The reasoning mind is always looking for explanations. It puts together data gathered by the senses into patterns which may be repeated. 

The world becomes friendlier if the patterns predict dangers or opportunities which lie in the future. Rules are formulated to control the elements and behaviors with the goal of managing the outer world to benefit the mental world. Predicting and manipulating the future becomes a fascination of the reasoning mind. 

Blake gave a lot of thought to developing his character Urizen who represented the reasoning mind as it had assumed dominance in the psyche. In Blake's myth this happened as a result of Urizen exchanging the horses of light for the wine of eternity which belonged to Luvah. Urizen found himself in the position of having lost dominion over the world of thought in return for desire and attachment. He focused, however, not on what he had gained but on what he had lost. He set about exploring, writing rules, and building a world in his own image. If he could control the present, he could make the future predictable in accordance with his limited vision. 
 
When I read of Goedel's Incompleteness Theorem I was reminded of Urizen's unending quest for a system which he completely controlled and with which he could control the behavior of those around him. When Urizen's lost faith in the light he was given in the present, it instilled in him anxiety about the future which was unknown. Blake gave us a portrayal of Urizen going to the edge of chaos seeking "for a joy without pain, For a solid without fluctuation." 

These lines are quoted from The Grammatical Man by Jeremy Campbell:

Page 108
"There is another idea of great importance arising from the Life Game [John Conway]. This is the notion of incompleteness, a famous crux of twentieth-century science and logic...He links them to von Neumann's theory of complexity and also to one of the most revolutionary modern discoveries of logic, the Incompleteness Theorem of Kurt Goedel.

...Goedel's paper does not apply to mathematical logic alone, but touches on much broader questions of the completeness of all formal systems of logic...within the wider meta system there would be other statements which could not be proved without further expansion, and so on without end. Perfect completeness is never reached.

Page 111
No final, wrapped-up all-inclusive theory of reality will ever be perfected. The nature of language, the forms of logic, the duality of matter beneath the surface we observe, the power of rules to generate new structures, the limits of knowledge, the special character of complex as opposed to simple systems, all point to this conclusion. In this respect, science and art, philosophy and politics, history and psychology, meet on common ground, so that the barriers between the cultures break down under the recognition that all are incomplete and always will be; there is no single discipline or school of thought has a monopoly on the truth.
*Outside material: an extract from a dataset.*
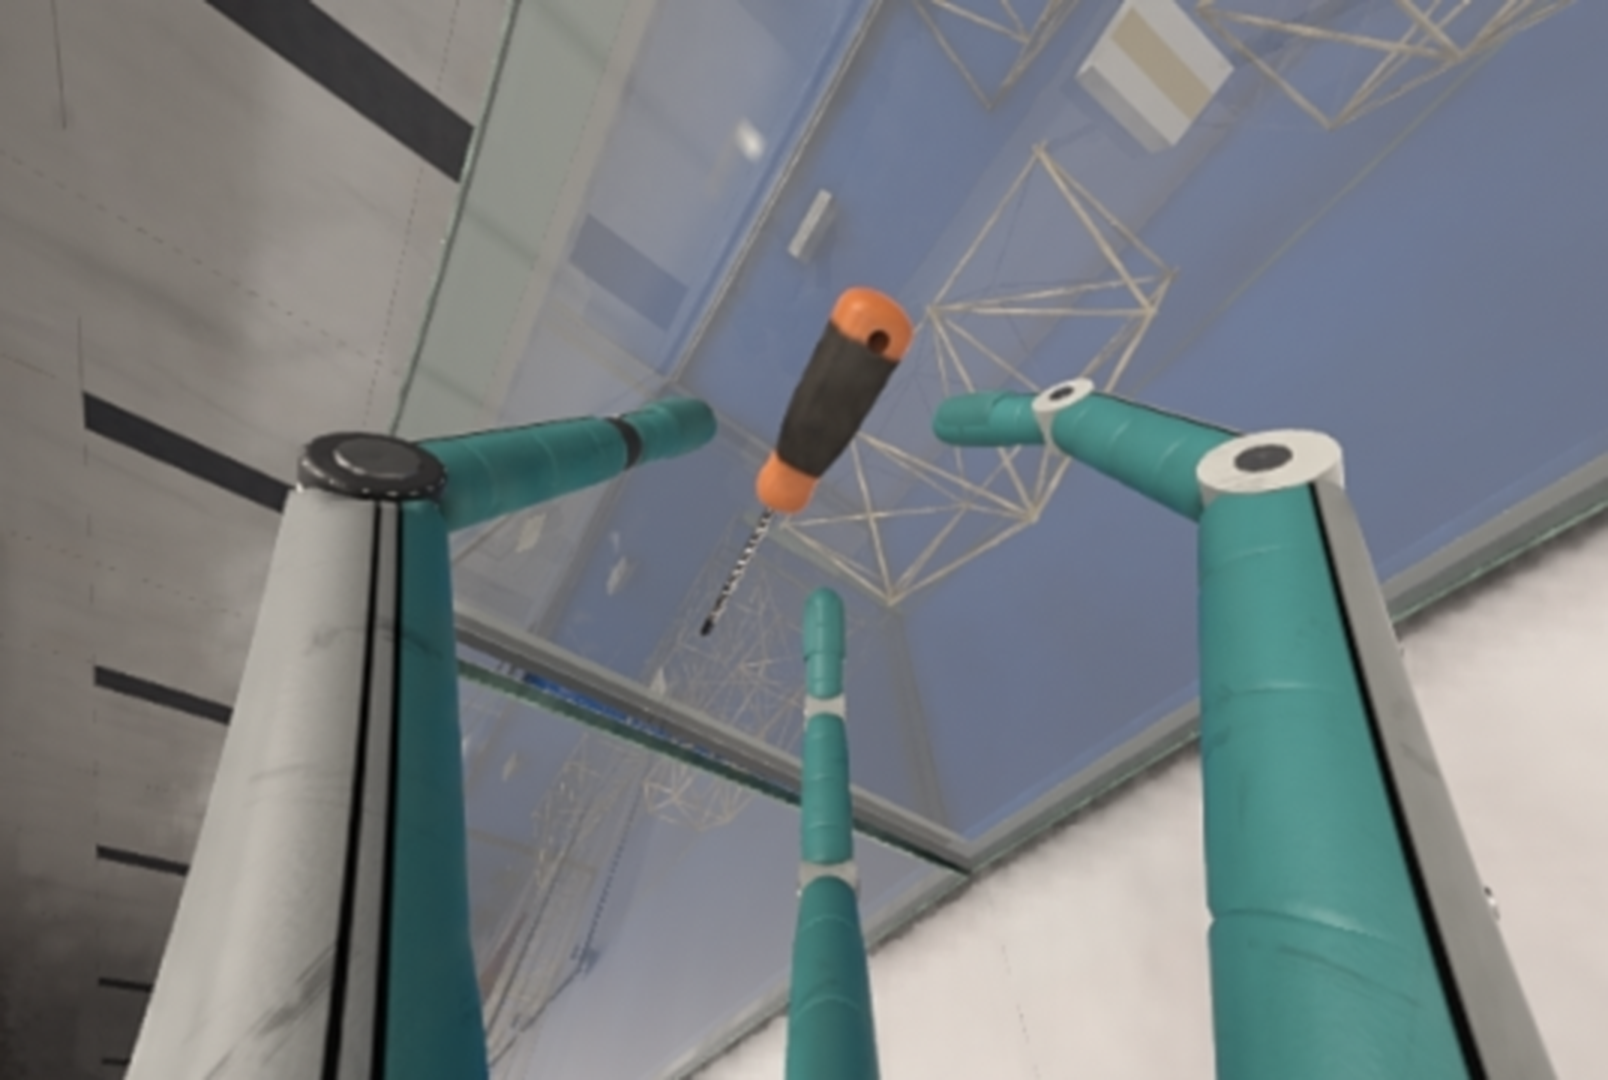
Book of Urizen, Plate 4, (E 71)
"4: From the depths of dark solitude. From
The eternal abode in my holiness,
Hidden set apart in my stern counsels
Reserv'd for the days of futurity,
I have sought for a joy without pain,                    

For a solid without fluctuation
Why will you die O Eternals?
Why live in unquenchable burnings?"

Book of Urizen, Plate 10, (E 75)
"2. And Urizen (so his eternal name)
His prolific delight obscurd more & more
In dark secresy hiding in surgeing
Sulphureous fluid his phantasies.
The Eternal Prophet heavd the dark bellows,                      
And turn'd restless the tongs; and the hammer
Incessant beat; forging chains new & new
Numb'ring with links. hours, days & years" 
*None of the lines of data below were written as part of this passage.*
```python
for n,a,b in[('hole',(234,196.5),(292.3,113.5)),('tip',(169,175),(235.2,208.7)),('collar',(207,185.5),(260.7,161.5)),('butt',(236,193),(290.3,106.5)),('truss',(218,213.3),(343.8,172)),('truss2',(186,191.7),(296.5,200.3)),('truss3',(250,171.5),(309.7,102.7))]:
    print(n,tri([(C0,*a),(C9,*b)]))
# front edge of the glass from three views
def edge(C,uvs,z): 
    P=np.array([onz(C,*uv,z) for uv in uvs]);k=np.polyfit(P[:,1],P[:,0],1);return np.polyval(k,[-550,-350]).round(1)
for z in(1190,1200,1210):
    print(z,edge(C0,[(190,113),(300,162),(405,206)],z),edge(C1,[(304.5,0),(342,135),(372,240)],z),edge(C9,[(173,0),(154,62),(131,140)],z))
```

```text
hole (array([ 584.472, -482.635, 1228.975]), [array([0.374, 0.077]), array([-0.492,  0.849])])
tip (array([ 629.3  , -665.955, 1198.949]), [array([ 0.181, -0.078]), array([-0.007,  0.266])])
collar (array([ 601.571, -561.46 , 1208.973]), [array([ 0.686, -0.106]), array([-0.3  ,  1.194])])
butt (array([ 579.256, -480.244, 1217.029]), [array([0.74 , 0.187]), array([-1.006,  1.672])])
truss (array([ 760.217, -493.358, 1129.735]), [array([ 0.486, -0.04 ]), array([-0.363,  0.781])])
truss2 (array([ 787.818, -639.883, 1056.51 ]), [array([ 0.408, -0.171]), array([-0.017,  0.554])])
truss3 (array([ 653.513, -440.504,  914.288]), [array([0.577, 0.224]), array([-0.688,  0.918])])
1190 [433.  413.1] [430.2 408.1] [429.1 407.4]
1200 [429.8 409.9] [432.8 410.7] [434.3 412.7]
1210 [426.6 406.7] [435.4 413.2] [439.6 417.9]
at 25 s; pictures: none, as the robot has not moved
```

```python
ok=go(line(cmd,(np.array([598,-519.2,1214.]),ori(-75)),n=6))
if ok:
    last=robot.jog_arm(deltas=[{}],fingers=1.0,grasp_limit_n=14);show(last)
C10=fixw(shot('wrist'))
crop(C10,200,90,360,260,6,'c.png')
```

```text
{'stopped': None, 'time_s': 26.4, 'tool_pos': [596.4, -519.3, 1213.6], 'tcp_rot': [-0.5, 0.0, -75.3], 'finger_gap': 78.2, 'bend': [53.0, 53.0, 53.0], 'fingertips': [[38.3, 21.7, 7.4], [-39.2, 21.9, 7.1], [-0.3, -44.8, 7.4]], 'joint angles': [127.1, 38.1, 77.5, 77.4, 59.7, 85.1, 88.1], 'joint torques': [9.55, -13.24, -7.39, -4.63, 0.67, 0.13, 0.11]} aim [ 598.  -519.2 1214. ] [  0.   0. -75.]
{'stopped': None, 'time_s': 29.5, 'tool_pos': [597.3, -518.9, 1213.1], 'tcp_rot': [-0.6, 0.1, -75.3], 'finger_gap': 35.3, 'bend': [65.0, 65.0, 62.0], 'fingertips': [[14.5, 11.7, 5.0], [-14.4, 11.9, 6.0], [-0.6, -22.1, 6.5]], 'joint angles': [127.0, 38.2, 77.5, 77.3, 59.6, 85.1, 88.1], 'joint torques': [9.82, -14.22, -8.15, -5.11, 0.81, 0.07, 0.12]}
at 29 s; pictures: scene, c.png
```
Four Zoas, Night I, Page  121, (E 300)
"But I the labourer of ages whose unwearied hands
Are thus deformd with hardness with the sword & with the spear 
And with the Chisel & the mallet I whose labours vast            
Order the nations separating family by family
Alone enjoy not   I alone in misery supreme
Ungratified give all my joy unto this Luvah & Vala             
Then Go O dark futurity I will cast thee forth from these      
Heavens of my brain nor will I look upon futurity more   
I cast futurity away & turn my back upon that void       
Which I have made for lo futurity is in this moment       
Let Orc consume let Tharmas rage let dark Urthona give
All strength to Los & Enitharmon & let Los self-cursd
Rend down this fabric as a wall ruind & family extinct           
Rage Orc Rage Tharmas Urizen no longer curbs your rage

So Urizen spoke he shook his snows from off his Shoulders & arose
As on a Pyramid of mist his white robes scattering
The fleecy white renewd he shook his aged mantles off
Into the fires Then glorious bright Exulting in his joy          
He sounding rose into the heavens in naked majesty
In radiant Youth. when Lo like garlands in the Eastern sky
When vocal may comes dancing from the East Ahania came
Exulting in her flight as when a bubble rises up
On to the surface of a lake. Ahania rose in joy" 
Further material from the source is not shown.